Tuesday, May 18, 2010

Dealing with shallow people

In life, we are privileged to come across a wide variety of people that possess a wide variety of personalities. Some of these people will be acquaintances. Some will be colleagues. Some will be the people we most often interact with in our daily routines: the mail carrier, the waitress at our favorite restaurant, the cashier at Wal-mart. Some of these people will become more than just the casual hello or the friendly chit-chat. Some of these people will become friends.

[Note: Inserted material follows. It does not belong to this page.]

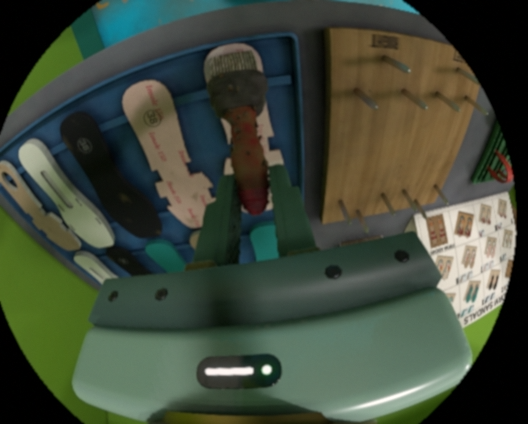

It has been said that friends become "the family you get to choose." This is the most appropos statement in regards to how I view my friends. They become family. I think about them often. I place their thoughts and desires above my own. I seek for ways to help amd encourage them. I seek for ways to do nice things for them. I try to ensure that they know they are cared deeply about via my actions and gestures and generosity. I like to give gifts. I like to do little things that some may find insignificant. I like to prepare someones favorite meal, serve them, and then clean everything up so that they can enjoy it without having to worry about anything. I like to play "host", if you will. I like to volunteer to be the one to take care of the dishes, not for a pat on the back; but for the sheer joy of knowing that my friend won't have to do them. I like to fill the lives of those around me with these little nuggets of friendship, as I like to call them. The grand gesture of the extravagant gift is always nice, but I find the everyday things we do to try to brighten someone's day to be just as meaningful.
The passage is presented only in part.